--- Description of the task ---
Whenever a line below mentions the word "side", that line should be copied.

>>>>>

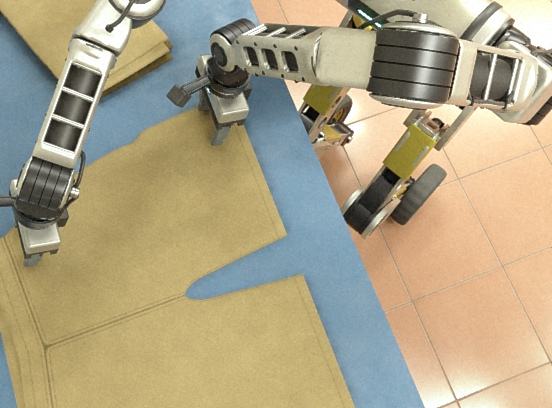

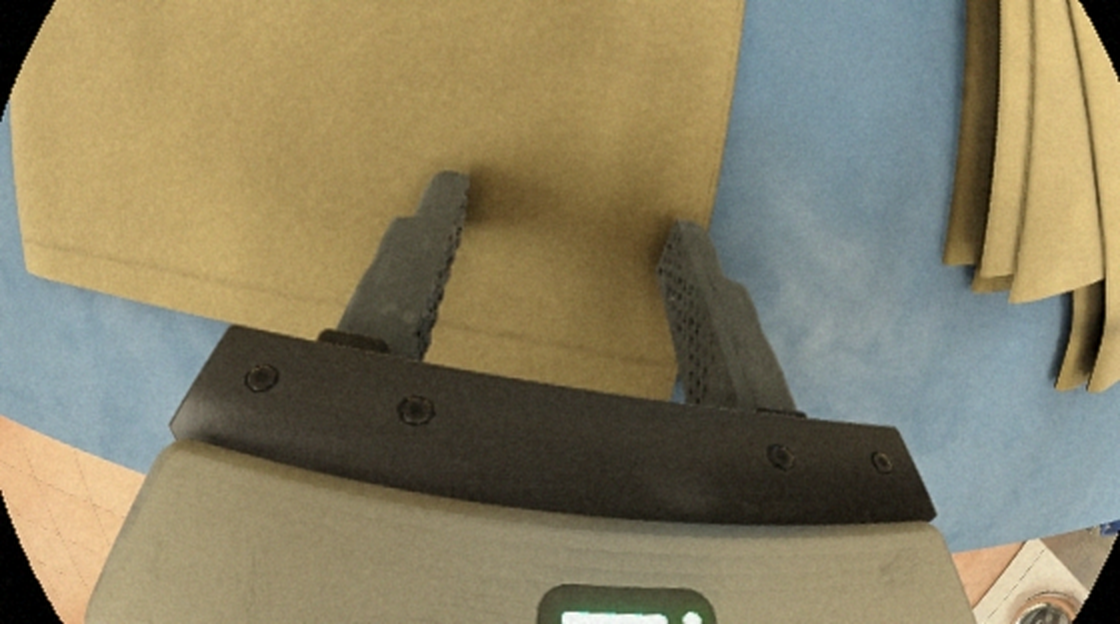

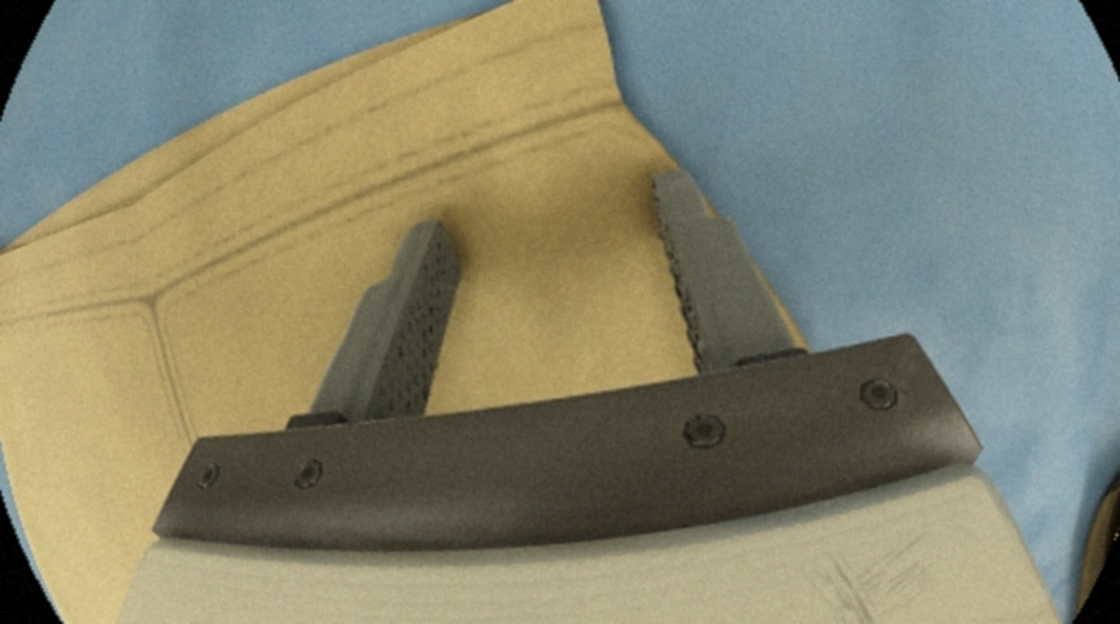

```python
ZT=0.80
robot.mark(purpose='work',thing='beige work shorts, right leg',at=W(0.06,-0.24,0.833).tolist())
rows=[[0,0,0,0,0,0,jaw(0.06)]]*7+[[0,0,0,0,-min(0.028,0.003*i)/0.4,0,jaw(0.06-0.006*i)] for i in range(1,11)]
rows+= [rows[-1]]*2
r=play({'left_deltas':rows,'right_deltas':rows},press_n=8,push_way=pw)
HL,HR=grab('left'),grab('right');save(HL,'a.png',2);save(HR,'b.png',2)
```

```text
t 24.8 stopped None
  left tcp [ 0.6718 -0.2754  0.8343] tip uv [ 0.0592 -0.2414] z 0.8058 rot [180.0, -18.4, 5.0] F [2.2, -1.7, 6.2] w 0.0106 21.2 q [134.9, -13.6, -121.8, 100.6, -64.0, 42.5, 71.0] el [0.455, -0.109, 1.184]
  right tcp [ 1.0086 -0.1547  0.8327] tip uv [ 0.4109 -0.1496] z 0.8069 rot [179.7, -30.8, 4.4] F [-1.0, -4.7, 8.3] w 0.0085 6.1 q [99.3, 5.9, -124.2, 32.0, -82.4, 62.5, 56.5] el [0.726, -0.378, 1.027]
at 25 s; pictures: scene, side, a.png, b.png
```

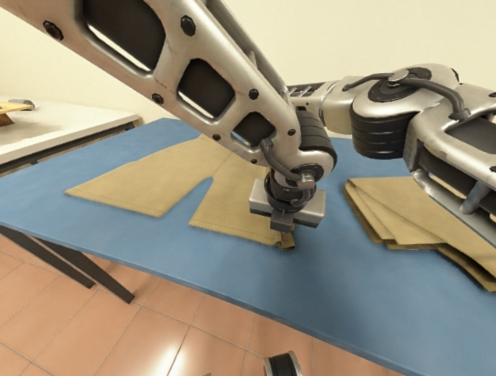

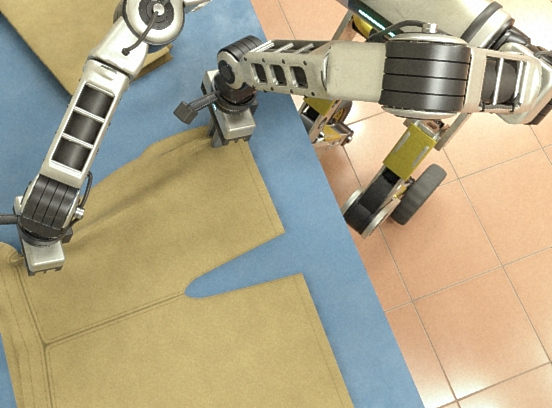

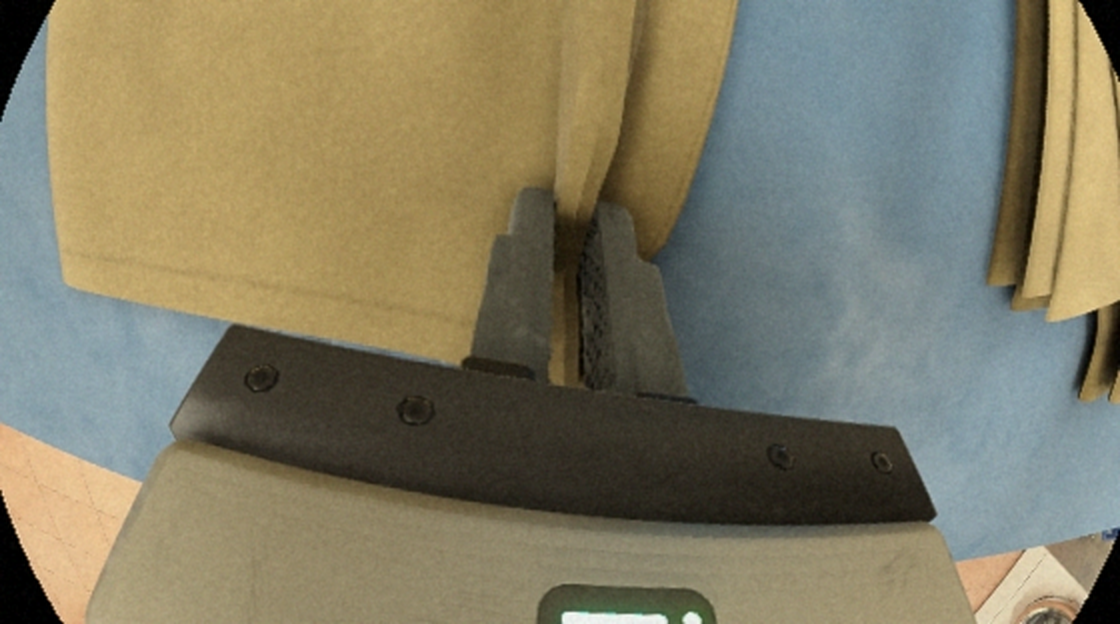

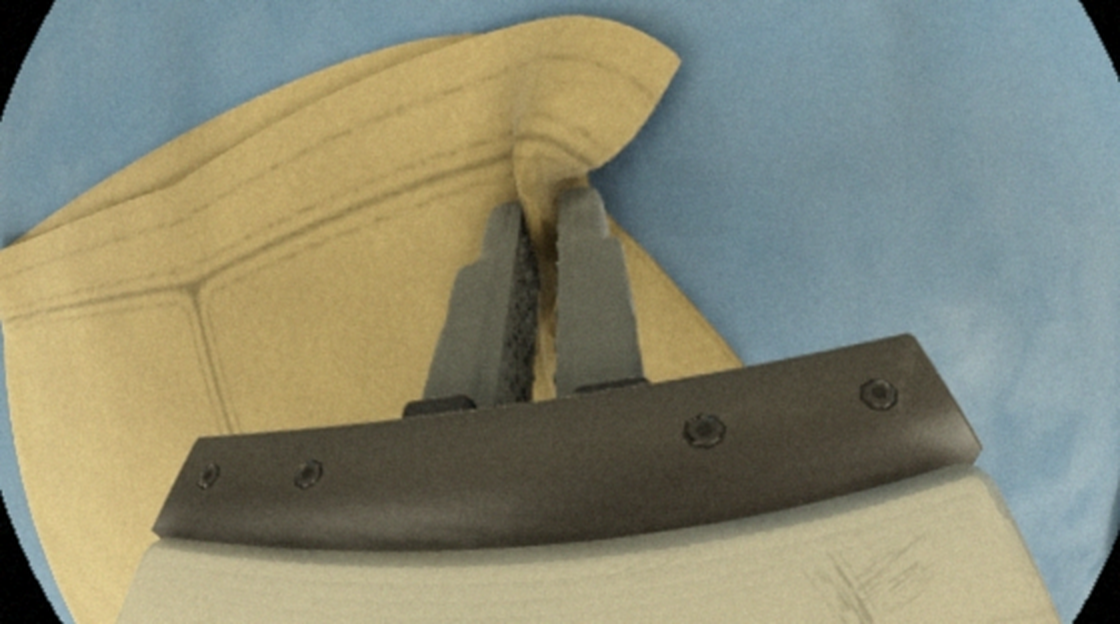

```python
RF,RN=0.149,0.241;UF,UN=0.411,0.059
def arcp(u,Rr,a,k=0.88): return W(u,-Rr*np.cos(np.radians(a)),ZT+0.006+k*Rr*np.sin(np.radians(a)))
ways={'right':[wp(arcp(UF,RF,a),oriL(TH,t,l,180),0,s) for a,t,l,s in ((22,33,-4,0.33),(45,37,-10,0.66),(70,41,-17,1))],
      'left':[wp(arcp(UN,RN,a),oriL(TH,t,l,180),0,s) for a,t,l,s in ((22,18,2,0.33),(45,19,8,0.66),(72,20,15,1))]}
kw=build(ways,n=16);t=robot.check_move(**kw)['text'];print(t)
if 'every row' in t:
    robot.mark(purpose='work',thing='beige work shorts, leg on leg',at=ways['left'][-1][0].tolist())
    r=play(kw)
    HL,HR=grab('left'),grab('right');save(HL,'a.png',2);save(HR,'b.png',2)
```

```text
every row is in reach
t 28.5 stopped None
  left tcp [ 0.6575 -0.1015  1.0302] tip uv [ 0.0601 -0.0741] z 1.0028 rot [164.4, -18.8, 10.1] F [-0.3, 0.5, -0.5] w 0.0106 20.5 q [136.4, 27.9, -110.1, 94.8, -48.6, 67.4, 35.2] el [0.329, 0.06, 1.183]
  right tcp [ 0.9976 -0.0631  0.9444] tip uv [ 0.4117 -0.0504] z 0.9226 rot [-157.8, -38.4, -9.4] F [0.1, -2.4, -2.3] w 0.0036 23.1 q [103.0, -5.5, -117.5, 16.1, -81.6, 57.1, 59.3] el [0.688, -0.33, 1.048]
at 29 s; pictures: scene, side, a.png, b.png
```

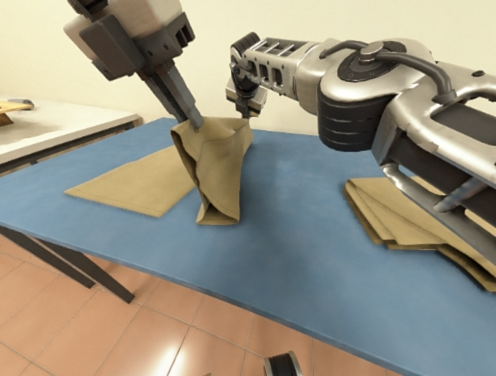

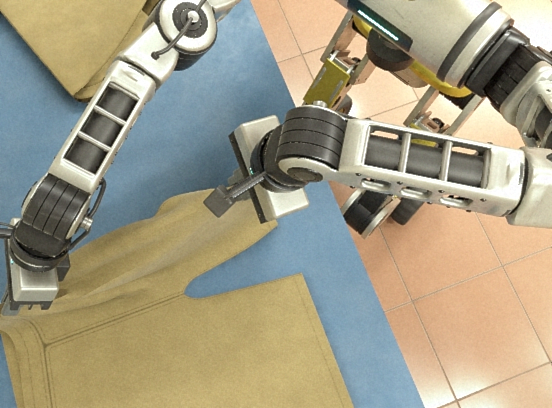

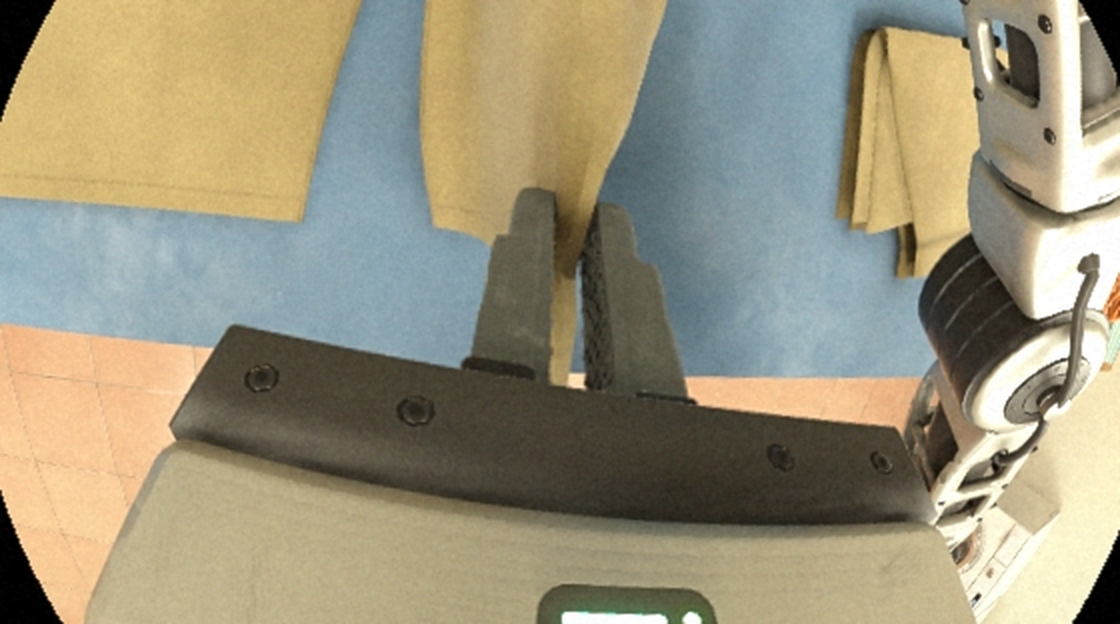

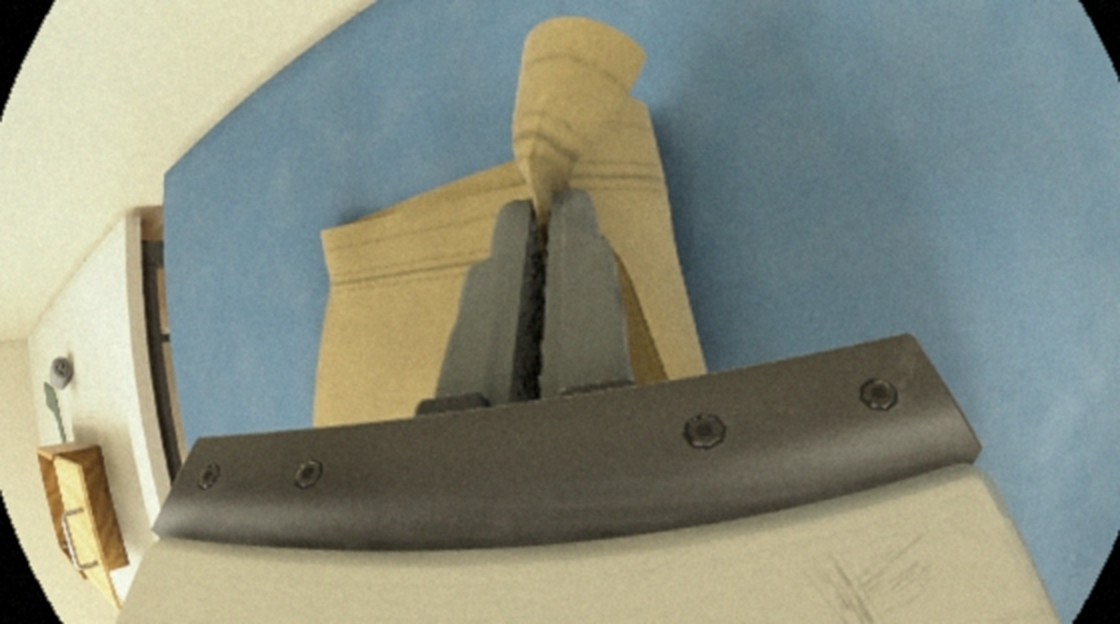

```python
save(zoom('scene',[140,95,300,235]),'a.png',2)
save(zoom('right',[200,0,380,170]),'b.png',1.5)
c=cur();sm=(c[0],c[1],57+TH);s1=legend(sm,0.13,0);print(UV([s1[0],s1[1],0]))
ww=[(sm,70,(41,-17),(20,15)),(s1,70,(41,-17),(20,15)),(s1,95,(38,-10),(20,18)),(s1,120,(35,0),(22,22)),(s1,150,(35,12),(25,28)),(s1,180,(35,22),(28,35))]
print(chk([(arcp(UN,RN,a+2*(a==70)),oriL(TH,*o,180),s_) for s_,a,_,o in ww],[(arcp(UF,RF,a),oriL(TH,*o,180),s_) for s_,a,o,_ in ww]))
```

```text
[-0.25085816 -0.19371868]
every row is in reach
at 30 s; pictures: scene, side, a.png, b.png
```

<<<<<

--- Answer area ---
at 25 s; pictures: scene, side, a.png, b.png
at 29 s; pictures: scene, side, a.png, b.png
at 30 s; pictures: scene, side, a.png, b.png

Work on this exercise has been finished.